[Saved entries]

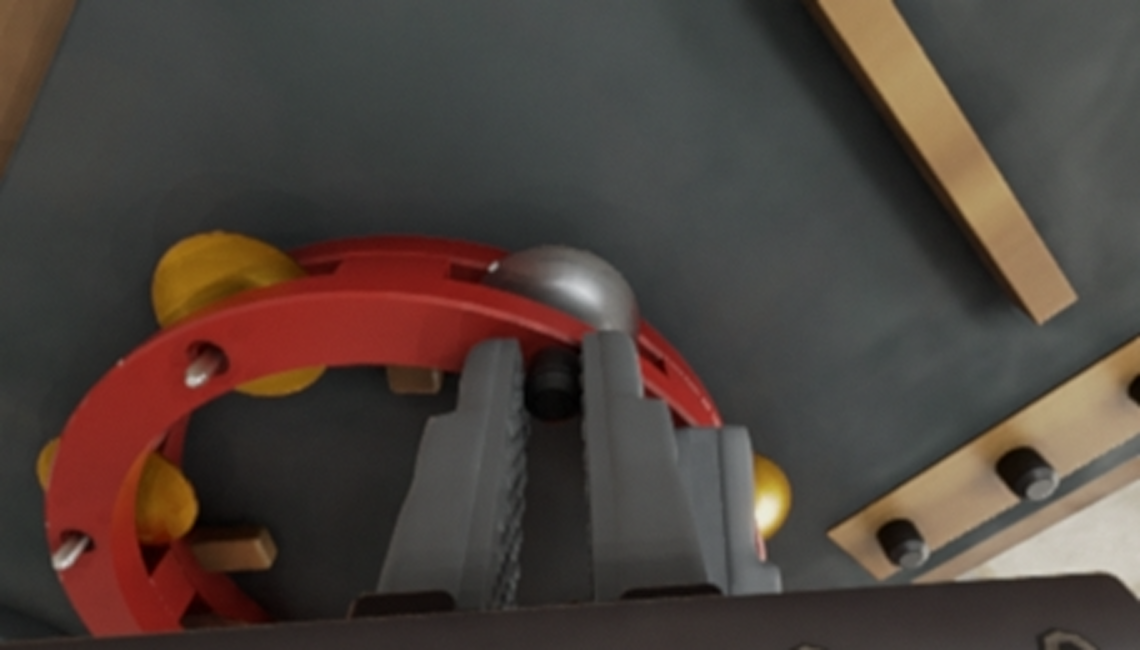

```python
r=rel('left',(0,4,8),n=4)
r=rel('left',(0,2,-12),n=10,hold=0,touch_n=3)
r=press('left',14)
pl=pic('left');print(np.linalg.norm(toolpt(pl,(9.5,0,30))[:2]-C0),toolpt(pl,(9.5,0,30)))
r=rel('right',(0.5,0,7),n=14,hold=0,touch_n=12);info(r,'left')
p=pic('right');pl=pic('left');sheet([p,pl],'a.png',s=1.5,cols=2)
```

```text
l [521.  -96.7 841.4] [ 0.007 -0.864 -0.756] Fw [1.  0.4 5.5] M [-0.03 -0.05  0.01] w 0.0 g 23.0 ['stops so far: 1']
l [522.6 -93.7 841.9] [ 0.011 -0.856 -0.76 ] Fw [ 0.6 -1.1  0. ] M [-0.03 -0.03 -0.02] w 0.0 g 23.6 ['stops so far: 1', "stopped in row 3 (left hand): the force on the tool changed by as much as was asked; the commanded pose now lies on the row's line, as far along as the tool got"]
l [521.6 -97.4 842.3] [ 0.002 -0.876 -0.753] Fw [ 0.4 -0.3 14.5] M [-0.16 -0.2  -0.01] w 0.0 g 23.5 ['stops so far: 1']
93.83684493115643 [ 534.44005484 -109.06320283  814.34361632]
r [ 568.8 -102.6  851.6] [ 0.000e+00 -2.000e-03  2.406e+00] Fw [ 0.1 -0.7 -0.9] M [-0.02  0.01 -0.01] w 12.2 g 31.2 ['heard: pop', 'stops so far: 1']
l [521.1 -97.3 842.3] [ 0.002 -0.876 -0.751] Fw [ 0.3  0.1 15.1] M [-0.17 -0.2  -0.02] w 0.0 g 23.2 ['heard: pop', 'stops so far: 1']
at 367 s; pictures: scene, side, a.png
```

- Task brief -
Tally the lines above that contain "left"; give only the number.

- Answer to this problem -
7